Through the OPTICS algorithm46,47, we can get the result queue, CD and RD of the original data. Then we can use these parameters and the radius to get the clustering result we need.

The schematic of the proposed method

Figure 8 shows the schematic of the proposed method, which include the following steps: Firstly, we use V10-PS hyperspectral camera to capture the mural image and correct the effects of the light source. Secondly, the spectral features of the HSI are extracted by PCA and SAE respectively. Then, the extracted features are clustered by OPTICS. Finally, we calculate the Euclidean metric in feature space based on the result of OPTICS.

Figure 8
figure 8

The schematic of the proposed method for evaluating the degree of flaking on murals at the Mogao Grottoes.

Feature extraction

The mural HSI contain 728 spectral segments. To reduce the effect of noise, we exclude the first 50 bands. Nevertheless, the information contained in HSI is still large, which will inevitably lead to information redundancy and make the clustering operation too difficult to give an ideal result. Therefore, we use PCA and SAE to reduce the dimension.

PCA-based feature extraction

Because of its simple and parameter-less features, PCA is used as a standard tool for dimension reduction in a variety of HSI processing applications. What’s more, PCA is quite effective for extracting sparse and representative information of HSI. In this study, we use PCA for dimension reduction. We only use the first three dimensions of PCA results as spectral features because the information contained in the first three dimensions accounted for more than 97% of the original data after PCA operations.

SAE-based feature extraction

The pixels dimension D of the input data is 678, the number of hidden units M is 25, and the desired average activation λ of the hidden units is set to 0.01. After the operation of SAE, the dimension of the original data is downsized from 678 to 25. Therefore, SAE also plays an important role in dimension reduction.

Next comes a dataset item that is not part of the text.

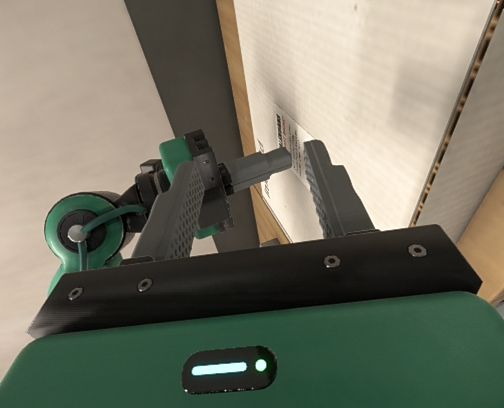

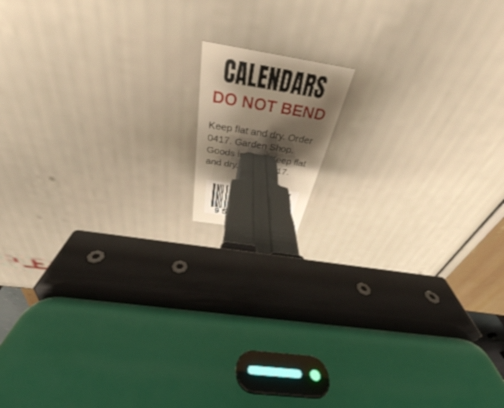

Feature clustering analysis

Before clustering, we normalized the features extracted by PCA and SAE respectively to ensure that the data has the same magnitude in different dimensions, which is beneficial to improve the experiments result. We set different radius to get different clustering result. Since the whole process is performed under unsupervised condition and the purpose is to detect the degree of disease under continuous change, it is hard to judge the clustering result very accurately. In addition, the mural pigments are diverse and complicated, it is hard to find the area which is completely free from flaking only by human eyes, so we finally choose the clustering result that can divide the macroscopic flaking area into the same category.

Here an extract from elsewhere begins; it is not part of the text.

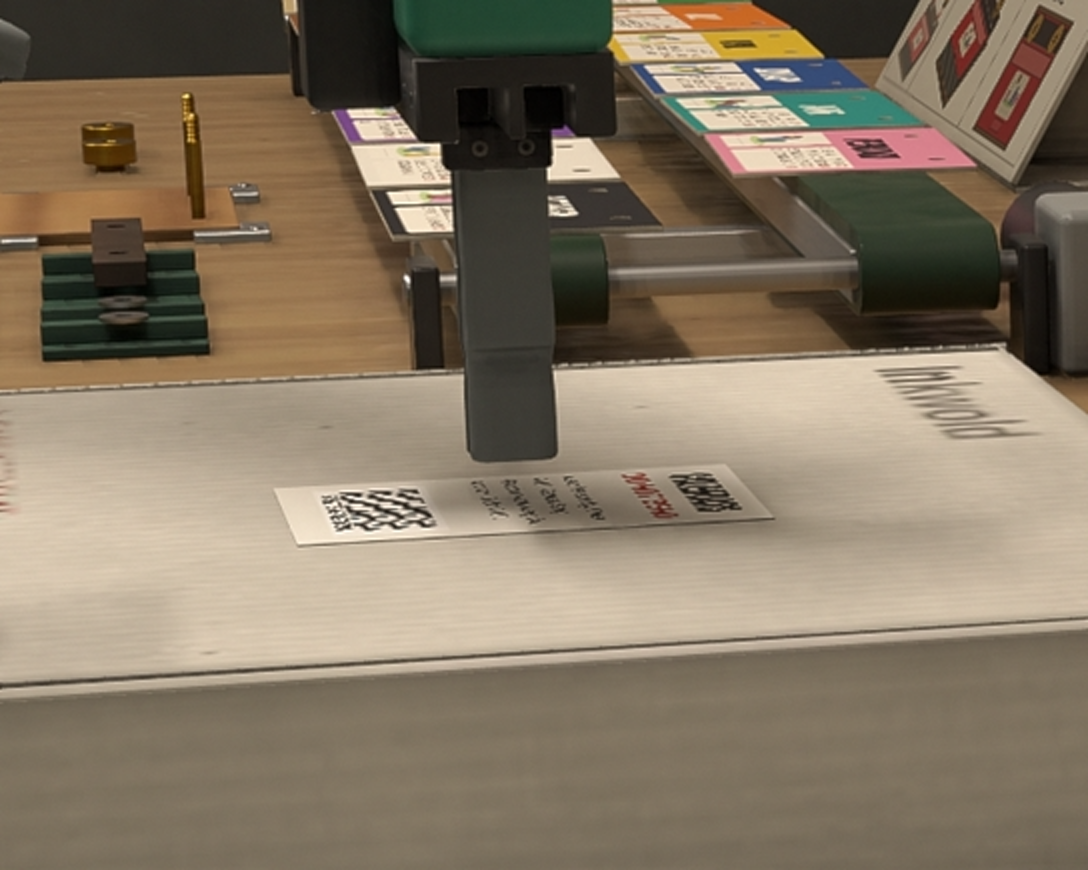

Calculating the distance in feature space

First of all, we find the center point of the flaking area which is divided into the same class approximately, and define the center point as cp. Two different methods to find cp are as follows, method I aims to find a core point, which has the largest number of core points in the radius field; method II focus on constantly reduce the value of the radius, and take the final core point as the center point. Experimental results show that method II is more effective.

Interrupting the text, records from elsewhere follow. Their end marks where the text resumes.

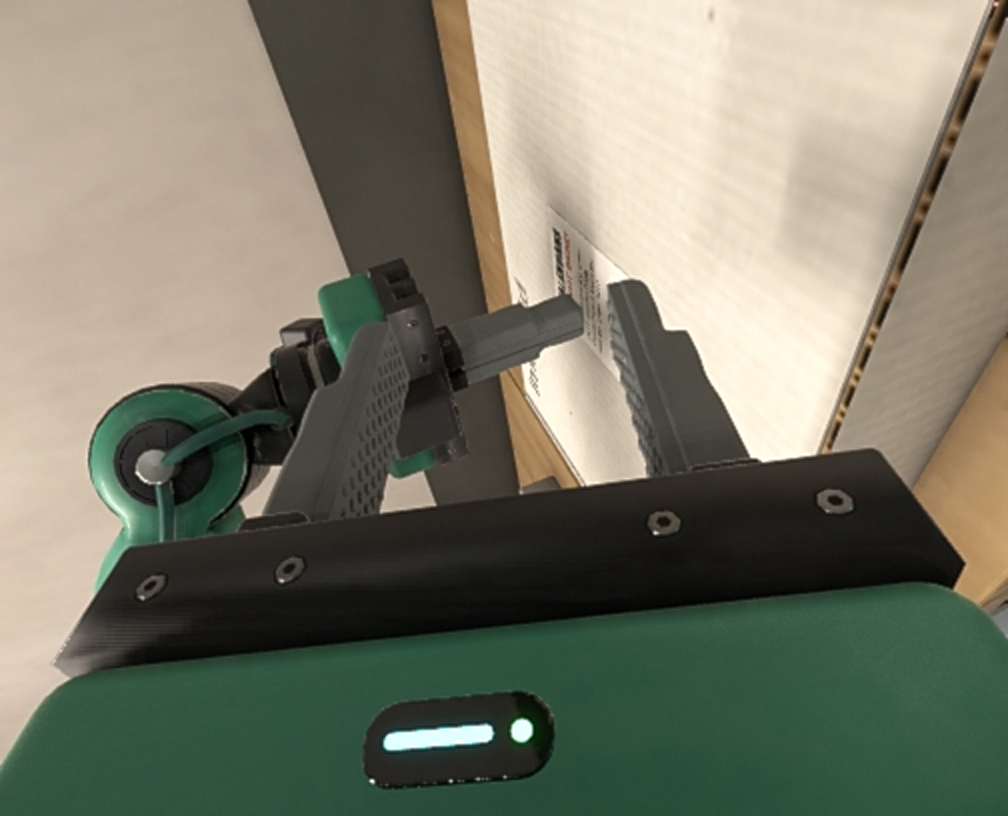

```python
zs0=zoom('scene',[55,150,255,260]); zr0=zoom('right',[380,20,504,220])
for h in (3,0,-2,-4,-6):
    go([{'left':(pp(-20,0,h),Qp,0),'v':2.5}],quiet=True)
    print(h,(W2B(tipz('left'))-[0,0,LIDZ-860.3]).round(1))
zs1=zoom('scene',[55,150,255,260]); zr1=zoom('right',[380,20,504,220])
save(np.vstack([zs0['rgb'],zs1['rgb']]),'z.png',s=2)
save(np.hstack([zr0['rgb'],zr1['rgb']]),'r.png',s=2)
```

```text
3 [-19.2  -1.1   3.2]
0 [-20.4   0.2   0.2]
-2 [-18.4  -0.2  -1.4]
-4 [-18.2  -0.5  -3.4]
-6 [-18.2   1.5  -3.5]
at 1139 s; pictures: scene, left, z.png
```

Secondly, if the point p and point cp are in the same class, we directly calculate the Euclidean distance between them and use it as the distance from the point of flaking disease. Otherwise, if p and cp are in different classes, then it means that those two points are not reachable in density, the direct calculation of the Euclidean distances between them is incomplete. We believe the distance between p and cp must be greater than a maximum, which is determined by cp and the points which belong to the same category as cp. The distance calculation method between points from different classes is concluded as follows:

$$Dis(p,cp)=\sqrt{\sum _{i=1}^{n}{({p}_{i}-c{p}_{i})}^{2}}+\,\max (\sqrt{\sum _{i=1}^{n}{({q}_{i}^{j}-c{p}_{i})}^{2}})(j=1,2,\ldots ,m)$$
(5)

Here n is the dimension of the pixel in the feature space, q is the collection of the points which are in the same class with cp, and m is the number of the collection and qj means the j-th sample of the collection.